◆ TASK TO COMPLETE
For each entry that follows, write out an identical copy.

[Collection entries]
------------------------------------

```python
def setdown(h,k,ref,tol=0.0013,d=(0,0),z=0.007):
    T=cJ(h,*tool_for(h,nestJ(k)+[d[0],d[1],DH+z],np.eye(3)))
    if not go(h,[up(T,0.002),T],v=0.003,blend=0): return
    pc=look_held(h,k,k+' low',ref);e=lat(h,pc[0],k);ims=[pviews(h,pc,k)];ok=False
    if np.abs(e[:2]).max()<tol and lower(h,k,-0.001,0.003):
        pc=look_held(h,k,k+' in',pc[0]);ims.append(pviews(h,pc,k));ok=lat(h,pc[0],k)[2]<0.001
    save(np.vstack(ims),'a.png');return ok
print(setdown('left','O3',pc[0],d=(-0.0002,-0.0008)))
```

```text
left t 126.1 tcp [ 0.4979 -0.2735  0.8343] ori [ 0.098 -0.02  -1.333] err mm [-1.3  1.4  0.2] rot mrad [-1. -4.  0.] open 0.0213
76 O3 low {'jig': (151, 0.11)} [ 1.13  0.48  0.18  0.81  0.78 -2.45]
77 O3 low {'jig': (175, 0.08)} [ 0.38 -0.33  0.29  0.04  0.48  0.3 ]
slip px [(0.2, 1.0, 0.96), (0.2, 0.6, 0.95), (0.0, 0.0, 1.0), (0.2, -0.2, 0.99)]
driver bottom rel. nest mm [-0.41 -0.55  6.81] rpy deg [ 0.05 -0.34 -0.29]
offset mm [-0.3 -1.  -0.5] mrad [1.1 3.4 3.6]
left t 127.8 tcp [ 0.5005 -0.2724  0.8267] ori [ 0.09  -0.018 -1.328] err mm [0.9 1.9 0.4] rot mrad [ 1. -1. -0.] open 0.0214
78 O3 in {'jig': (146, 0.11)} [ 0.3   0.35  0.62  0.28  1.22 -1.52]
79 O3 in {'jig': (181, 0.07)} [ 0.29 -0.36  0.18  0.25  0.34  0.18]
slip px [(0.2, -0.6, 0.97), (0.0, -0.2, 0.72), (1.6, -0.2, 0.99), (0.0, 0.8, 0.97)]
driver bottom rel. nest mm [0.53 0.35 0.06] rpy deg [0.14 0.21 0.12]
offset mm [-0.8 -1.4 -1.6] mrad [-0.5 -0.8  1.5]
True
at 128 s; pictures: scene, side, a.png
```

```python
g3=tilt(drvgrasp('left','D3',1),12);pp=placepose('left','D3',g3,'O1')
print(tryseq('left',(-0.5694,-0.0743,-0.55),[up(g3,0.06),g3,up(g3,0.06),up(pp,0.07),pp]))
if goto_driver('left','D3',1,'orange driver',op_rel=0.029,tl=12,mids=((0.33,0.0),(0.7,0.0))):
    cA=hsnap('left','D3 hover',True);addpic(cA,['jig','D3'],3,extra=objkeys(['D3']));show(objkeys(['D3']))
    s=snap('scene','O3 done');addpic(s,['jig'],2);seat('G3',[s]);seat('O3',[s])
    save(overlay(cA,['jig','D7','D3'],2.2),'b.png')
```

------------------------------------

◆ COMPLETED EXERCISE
```python
def setdown(h,k,ref,tol=0.0013,d=(0,0),z=0.007):
    T=cJ(h,*tool_for(h,nestJ(k)+[d[0],d[1],DH+z],np.eye(3)))
    if not go(h,[up(T,0.002),T],v=0.003,blend=0): return
    pc=look_held(h,k,k+' low',ref);e=lat(h,pc[0],k);ims=[pviews(h,pc,k)];ok=False
    if np.abs(e[:2]).max()<tol and lower(h,k,-0.001,0.003):
        pc=look_held(h,k,k+' in',pc[0]);ims.append(pviews(h,pc,k));ok=lat(h,pc[0],k)[2]<0.001
    save(np.vstack(ims),'a.png');return ok
print(setdown('left','O3',pc[0],d=(-0.0002,-0.0008)))
```

```text
left t 126.1 tcp [ 0.4979 -0.2735  0.8343] ori [ 0.098 -0.02  -1.333] err mm [-1.3  1.4  0.2] rot mrad [-1. -4.  0.] open 0.0213
76 O3 low {'jig': (151, 0.11)} [ 1.13  0.48  0.18  0.81  0.78 -2.45]
77 O3 low {'jig': (175, 0.08)} [ 0.38 -0.33  0.29  0.04  0.48  0.3 ]
slip px [(0.2, 1.0, 0.96), (0.2, 0.6, 0.95), (0.0, 0.0, 1.0), (0.2, -0.2, 0.99)]
driver bottom rel. nest mm [-0.41 -0.55  6.81] rpy deg [ 0.05 -0.34 -0.29]
offset mm [-0.3 -1.  -0.5] mrad [1.1 3.4 3.6]
left t 127.8 tcp [ 0.5005 -0.2724  0.8267] ori [ 0.09  -0.018 -1.328] err mm [0.9 1.9 0.4] rot mrad [ 1. -1. -0.] open 0.0214
78 O3 in {'jig': (146, 0.11)} [ 0.3   0.35  0.62  0.28  1.22 -1.52]
79 O3 in {'jig': (181, 0.07)} [ 0.29 -0.36  0.18  0.25  0.34  0.18]
slip px [(0.2, -0.6, 0.97), (0.0, -0.2, 0.72), (1.6, -0.2, 0.99), (0.0, 0.8, 0.97)]
driver bottom rel. nest mm [0.53 0.35 0.06] rpy deg [0.14 0.21 0.12]
offset mm [-0.8 -1.4 -1.6] mrad [-0.5 -0.8  1.5]
True
at 128 s; pictures: scene, side, a.png
```

```python
g3=tilt(drvgrasp('left','D3',1),12);pp=placepose('left','D3',g3,'O1')
print(tryseq('left',(-0.5694,-0.0743,-0.55),[up(g3,0.06),g3,up(g3,0.06),up(pp,0.07),pp]))
if goto_driver('left','D3',1,'orange driver',op_rel=0.029,tl=12,mids=((0.33,0.0),(0.7,0.0))):
    cA=hsnap('left','D3 hover',True);addpic(cA,['jig','D3'],3,extra=objkeys(['D3']));show(objkeys(['D3']))
    s=snap('scene','O3 done');addpic(s,['jig'],2);seat('G3',[s]);seat('O3',[s])
    save(overlay(cA,['jig','D7','D3'],2.2),'b.png')
```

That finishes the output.